Jensen and DGR have taken the stance that women-only spaces should not allow the presence of women-identifying trans people. Previous talks by Jensen and other DGR members have met with fierce opposition and protest in Eugene and elsewhere. Jensen positions himself as a victim of free-speech attacks and a supporter of women.

Jensen writes on his DGR blog that, before the event, he was “was forced to hire security from a private local security firm” due to the hostility he was experiencing. Jensen had previously been invited to give a talk through the Western Environmental Law Center during the Public Interest Environmental Law Conference, but WELC withdrew its invitation or, as Jensen prefers to call it, “deplatformed” him.

Williams says the event at Eugene library was completely nonviolent. He says he attended as an ally to those in the community affected by Jensen’s views, and when he arrived he sat down and turned his back to Jensen and began quietly reading. Jensen himself was reading from his previously published material, Williams says.

According to Williams, Jensen did not address the topic of the protest and is “completely unapologetic about thinking trans-people don’t have a right to exist in society.”
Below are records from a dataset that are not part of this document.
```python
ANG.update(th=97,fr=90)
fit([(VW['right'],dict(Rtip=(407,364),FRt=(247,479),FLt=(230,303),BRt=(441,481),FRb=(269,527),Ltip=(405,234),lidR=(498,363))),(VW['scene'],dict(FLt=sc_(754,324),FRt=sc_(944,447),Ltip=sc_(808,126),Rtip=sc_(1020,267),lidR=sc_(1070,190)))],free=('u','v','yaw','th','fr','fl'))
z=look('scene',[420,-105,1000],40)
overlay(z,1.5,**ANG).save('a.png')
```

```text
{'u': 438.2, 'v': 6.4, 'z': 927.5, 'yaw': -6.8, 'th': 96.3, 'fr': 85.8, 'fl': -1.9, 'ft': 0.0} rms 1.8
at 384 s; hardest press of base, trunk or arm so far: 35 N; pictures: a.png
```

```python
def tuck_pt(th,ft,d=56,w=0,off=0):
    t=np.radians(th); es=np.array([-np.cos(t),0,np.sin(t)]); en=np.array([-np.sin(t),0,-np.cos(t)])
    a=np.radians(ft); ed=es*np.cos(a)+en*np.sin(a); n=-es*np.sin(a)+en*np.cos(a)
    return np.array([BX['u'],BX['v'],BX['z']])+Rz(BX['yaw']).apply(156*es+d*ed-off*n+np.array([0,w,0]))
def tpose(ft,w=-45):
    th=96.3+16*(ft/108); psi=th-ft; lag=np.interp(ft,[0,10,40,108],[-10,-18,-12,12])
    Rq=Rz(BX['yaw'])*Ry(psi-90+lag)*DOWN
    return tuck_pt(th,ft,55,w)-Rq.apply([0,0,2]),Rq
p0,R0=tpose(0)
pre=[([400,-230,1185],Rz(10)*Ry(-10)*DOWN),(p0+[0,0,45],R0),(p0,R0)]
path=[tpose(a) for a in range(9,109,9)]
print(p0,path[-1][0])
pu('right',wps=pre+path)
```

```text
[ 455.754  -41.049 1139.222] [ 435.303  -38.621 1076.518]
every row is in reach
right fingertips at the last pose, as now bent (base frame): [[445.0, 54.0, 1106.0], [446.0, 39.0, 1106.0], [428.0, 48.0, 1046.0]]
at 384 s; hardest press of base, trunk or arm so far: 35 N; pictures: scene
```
Williams says EPD told the protesters the police were there to make sure the speech wasn’t disrupted.

Jensen says in a statement that “the reactionary left of Eugene did its best to shut down public discourse. They failed miserably.” He says he gave his full talk and it was “livestreamed to thousands of people, to much acclaim.”

Williams says at one point Jensen paused after he finished reading a science fiction story, and during that pause Williams turned to the person next to him and quietly commented on the sci-fi story he himself was reading. At that point Williams says DGR supporters began to yell and point, and he was arrested shortly thereafter.

In its media release EPD says Williams “wished to be arrested, passively resisted and so was accommodated with a citation in lieu of custody for criminal trespass 2.”

Williams says, “I did not go in with the intention of being arrested, and my intention was to sit quietly throughout the whole thing, and when the person paused, I simply made a comment.”

He muses, “It seems like I was arrested for talking about a book in the library.